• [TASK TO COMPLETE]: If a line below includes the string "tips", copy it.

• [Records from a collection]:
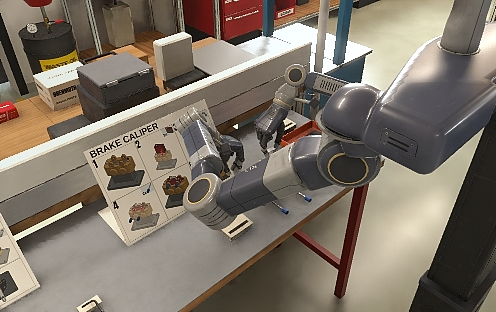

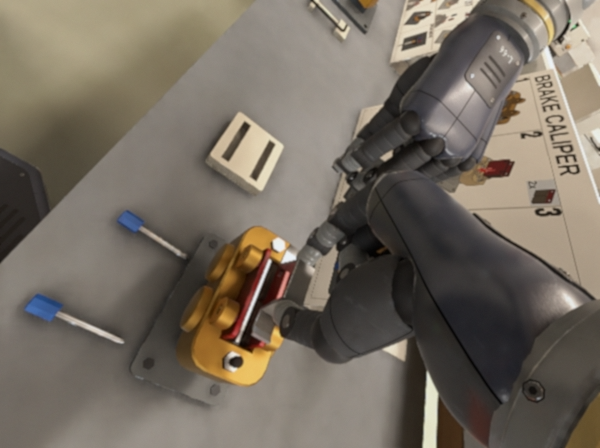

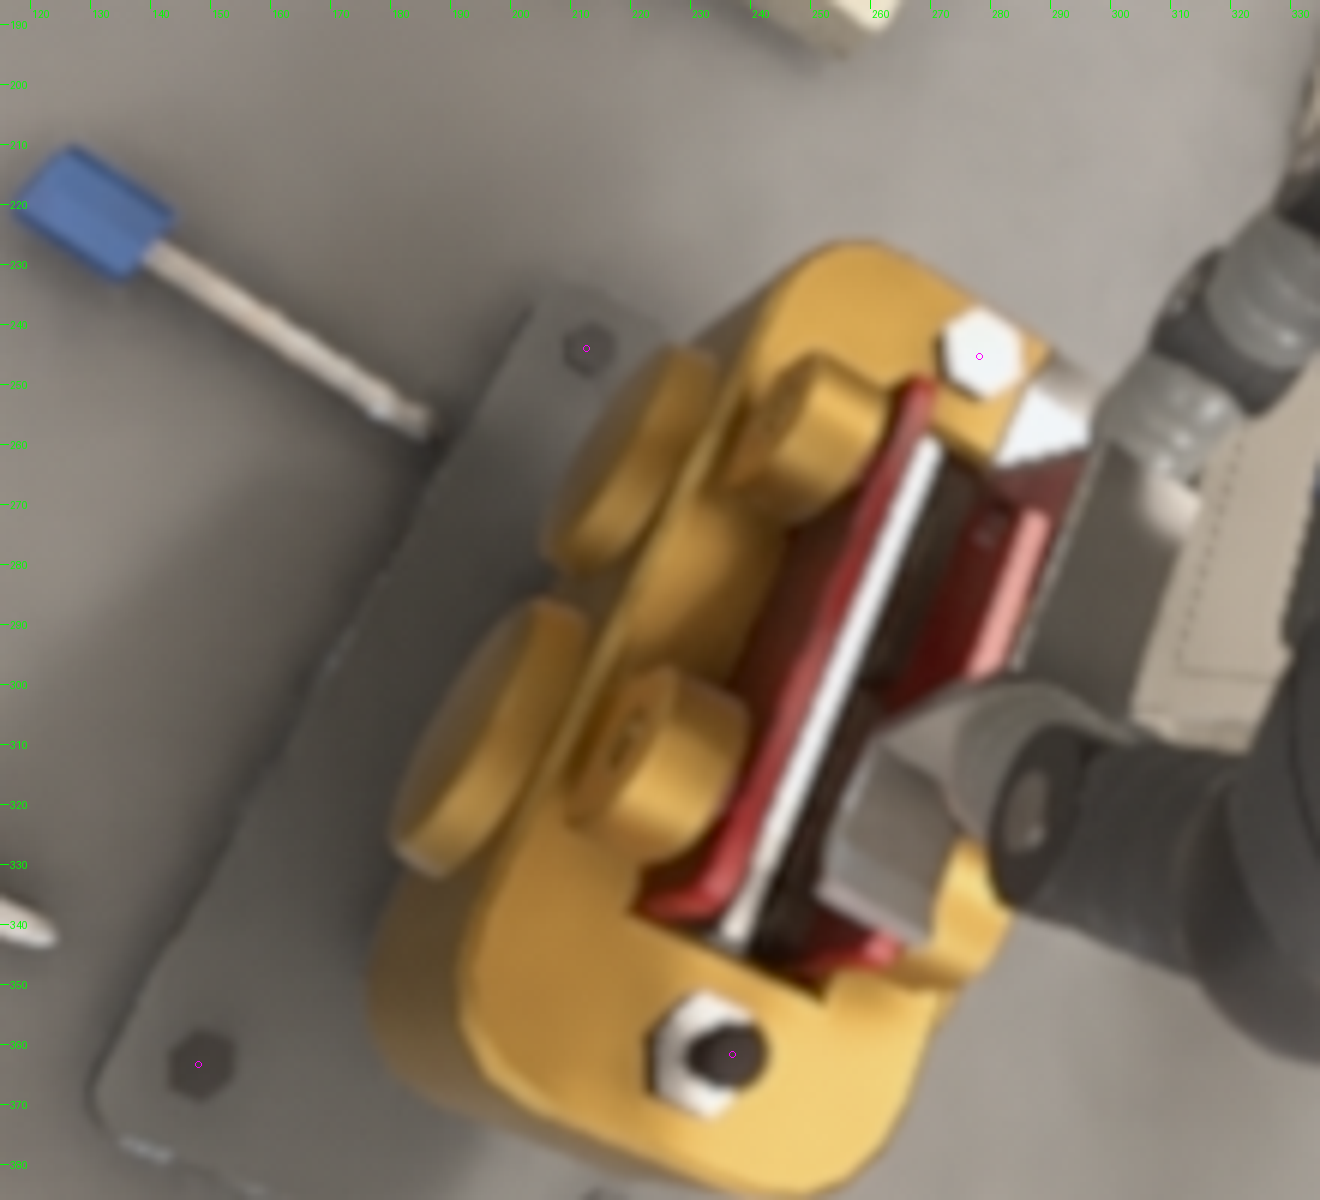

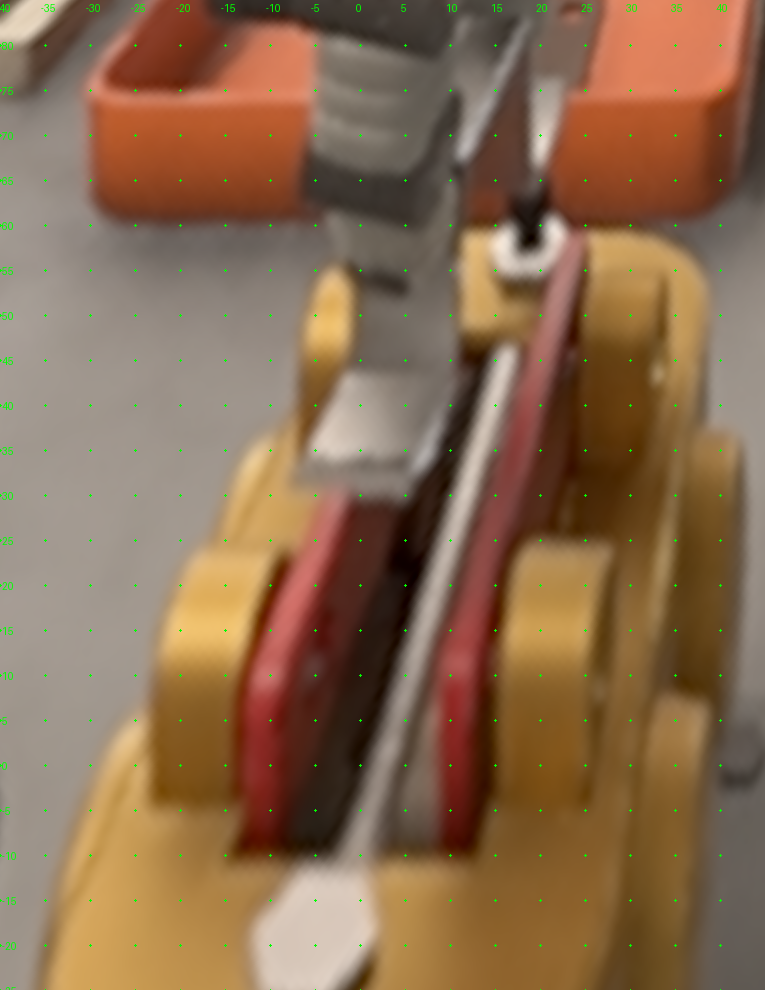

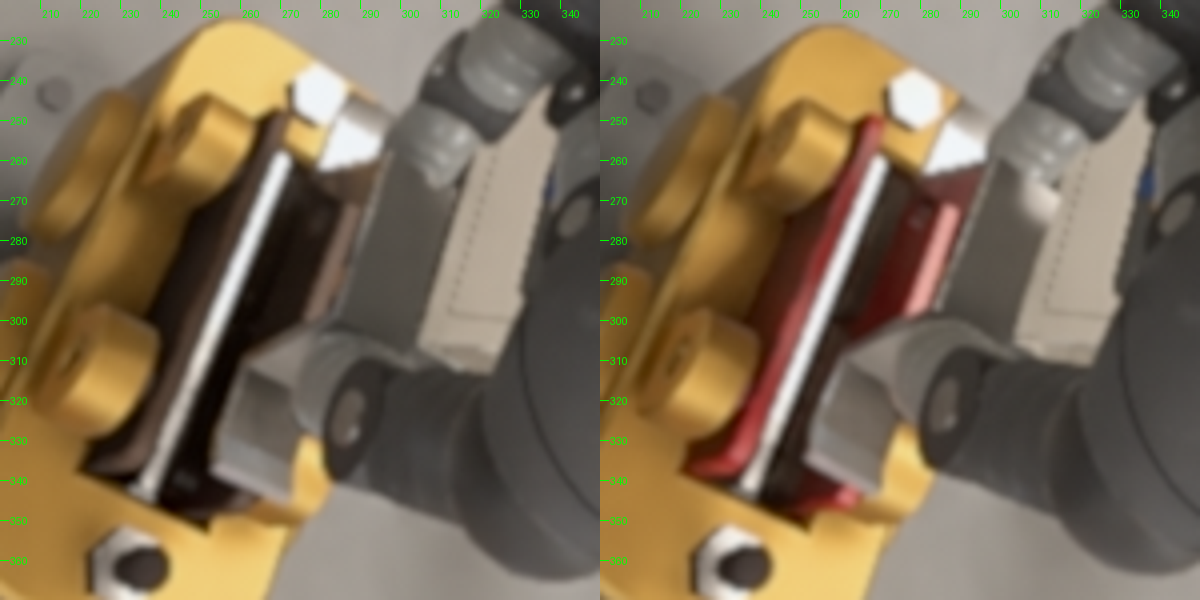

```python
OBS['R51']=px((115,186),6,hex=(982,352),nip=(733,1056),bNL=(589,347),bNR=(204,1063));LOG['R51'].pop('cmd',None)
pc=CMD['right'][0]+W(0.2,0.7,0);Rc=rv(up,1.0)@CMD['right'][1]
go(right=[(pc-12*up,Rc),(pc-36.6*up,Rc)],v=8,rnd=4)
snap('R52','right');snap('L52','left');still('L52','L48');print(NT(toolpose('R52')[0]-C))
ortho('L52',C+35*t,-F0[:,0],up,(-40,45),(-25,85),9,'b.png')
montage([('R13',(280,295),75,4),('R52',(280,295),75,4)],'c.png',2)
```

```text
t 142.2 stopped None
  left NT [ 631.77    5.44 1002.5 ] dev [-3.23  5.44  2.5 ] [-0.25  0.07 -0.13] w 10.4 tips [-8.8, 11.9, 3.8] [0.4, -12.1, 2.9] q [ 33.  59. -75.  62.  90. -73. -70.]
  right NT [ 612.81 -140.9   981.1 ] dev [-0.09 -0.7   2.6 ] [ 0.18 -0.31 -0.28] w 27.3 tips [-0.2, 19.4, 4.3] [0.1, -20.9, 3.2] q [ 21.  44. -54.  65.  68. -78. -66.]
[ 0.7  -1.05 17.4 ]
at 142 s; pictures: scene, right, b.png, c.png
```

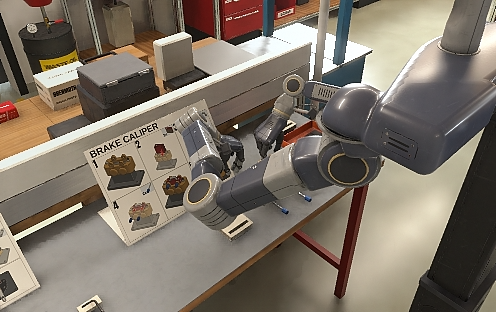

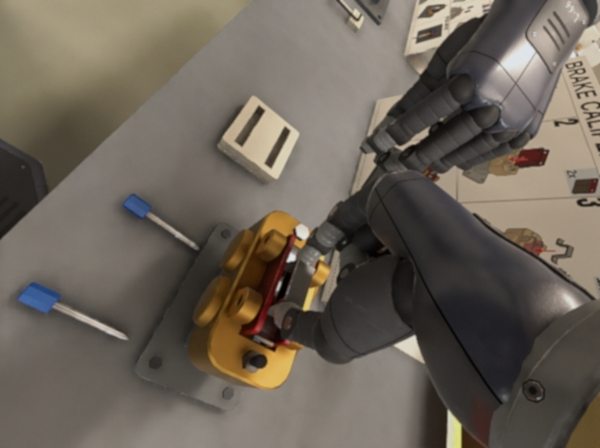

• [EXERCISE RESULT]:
  left NT [ 631.77    5.44 1002.5 ] dev [-3.23  5.44  2.5 ] [-0.25  0.07 -0.13] w 10.4 tips [-8.8, 11.9, 3.8] [0.4, -12.1, 2.9] q [ 33.  59. -75.  62.  90. -73. -70.]
  right NT [ 612.81 -140.9   981.1 ] dev [-0.09 -0.7   2.6 ] [ 0.18 -0.31 -0.28] w 27.3 tips [-0.2, 19.4, 4.3] [0.1, -20.9, 3.2] q [ 21.  44. -54.  65.  68. -78. -66.]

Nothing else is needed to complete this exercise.